La différence est de taille puisque, en dehors de la bande des 100 mètres, la constructibilité deviendrait possible en continuité des « groupes de construction ». Ainsi les « taches urbaines » que le précédent Exécutif avait tenu à faire figurer dans le Padduc, tout en précisant dans les textes qu’elles n’étaient pas constructibles, le deviendraient ?

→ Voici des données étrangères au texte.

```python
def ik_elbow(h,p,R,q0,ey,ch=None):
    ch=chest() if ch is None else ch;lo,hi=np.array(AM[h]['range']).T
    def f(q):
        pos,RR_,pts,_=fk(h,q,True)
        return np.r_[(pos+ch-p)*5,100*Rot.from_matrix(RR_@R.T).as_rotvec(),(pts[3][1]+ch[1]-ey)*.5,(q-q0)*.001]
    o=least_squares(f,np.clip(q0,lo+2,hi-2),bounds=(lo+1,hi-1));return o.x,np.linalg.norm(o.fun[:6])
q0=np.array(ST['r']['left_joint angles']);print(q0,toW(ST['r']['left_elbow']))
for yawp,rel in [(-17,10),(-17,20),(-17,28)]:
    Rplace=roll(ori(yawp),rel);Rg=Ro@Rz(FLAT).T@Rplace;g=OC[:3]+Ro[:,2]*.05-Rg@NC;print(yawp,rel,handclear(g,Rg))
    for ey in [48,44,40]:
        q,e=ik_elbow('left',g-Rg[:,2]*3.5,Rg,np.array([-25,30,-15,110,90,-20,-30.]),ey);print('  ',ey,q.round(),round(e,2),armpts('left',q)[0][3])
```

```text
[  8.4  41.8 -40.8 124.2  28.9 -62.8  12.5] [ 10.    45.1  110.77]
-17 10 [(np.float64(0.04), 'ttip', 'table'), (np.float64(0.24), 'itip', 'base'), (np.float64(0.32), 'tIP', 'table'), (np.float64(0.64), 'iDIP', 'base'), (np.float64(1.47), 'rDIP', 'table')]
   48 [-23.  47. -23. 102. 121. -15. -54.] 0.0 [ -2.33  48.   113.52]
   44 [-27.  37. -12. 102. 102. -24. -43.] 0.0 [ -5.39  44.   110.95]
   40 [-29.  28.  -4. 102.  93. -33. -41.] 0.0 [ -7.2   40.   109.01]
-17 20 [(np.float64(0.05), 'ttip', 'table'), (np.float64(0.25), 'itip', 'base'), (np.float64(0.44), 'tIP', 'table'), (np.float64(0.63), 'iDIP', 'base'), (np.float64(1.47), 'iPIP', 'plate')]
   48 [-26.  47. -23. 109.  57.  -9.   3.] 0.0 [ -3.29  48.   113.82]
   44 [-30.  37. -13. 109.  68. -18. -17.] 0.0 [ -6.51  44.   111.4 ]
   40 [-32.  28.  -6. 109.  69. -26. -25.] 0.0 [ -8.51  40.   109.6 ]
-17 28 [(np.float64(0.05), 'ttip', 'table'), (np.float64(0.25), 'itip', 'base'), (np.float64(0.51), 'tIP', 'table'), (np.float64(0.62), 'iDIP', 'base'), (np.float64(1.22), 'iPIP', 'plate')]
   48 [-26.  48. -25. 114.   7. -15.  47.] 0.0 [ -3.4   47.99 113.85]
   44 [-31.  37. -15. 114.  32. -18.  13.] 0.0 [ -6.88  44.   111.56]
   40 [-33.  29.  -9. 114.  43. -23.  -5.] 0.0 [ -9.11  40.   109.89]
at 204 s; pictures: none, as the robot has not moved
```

« La tache urbaine est une modélisation qui permet de représenter de façon schématique les regroupements de bâtis. Elle n’a aucune portée juridique et ne saurait être confondue avec l’espace urbanisé, au sens du code de l’urbanisme (caractérisé dans le livret IV par un faisceau de critères et d’indices). Elle ne tient compte que de la distance entre les bâtiments, sans autre considération, et ne permet donc pas de caractériser une forme urbaine. Par conséquent, en aucun cas, la « tache urbaine » ne peut être considérée comme une ouverture à une urbanisation possible, celle-ci répondant à d’autres critères définis par ailleurs dans le PADDUC. »

Représentation de la « trame urbaine » sur la commune de Siscu (Padduc, carte n° 6) :

La volonté de l’État et de certains élus corses est claire : la constructibilité doit être possible partout en Corse et les résidences secondaires à but spéculatif doivent se multiplier partout et n’importe où, alors même que notre île a déjà battu ce triste record de dépossession de son patrimoine foncier et est en train de perdre aussi celui de ses terres agricoles.

La méthode

U Levante estime de surcroît que la méthode employée est inacceptable : la modification est proposée sans aucune concertation, entre pleine torpeur estivale et euphorie footballistique. Alerte et carton rouges. Il est utile de se souvenir que « nul n’est propriétaire de ses fonctions » et que l’État décideur et les exécutants de la Collectivité de Corse semblent travailler sans filet et sans gage de garantie.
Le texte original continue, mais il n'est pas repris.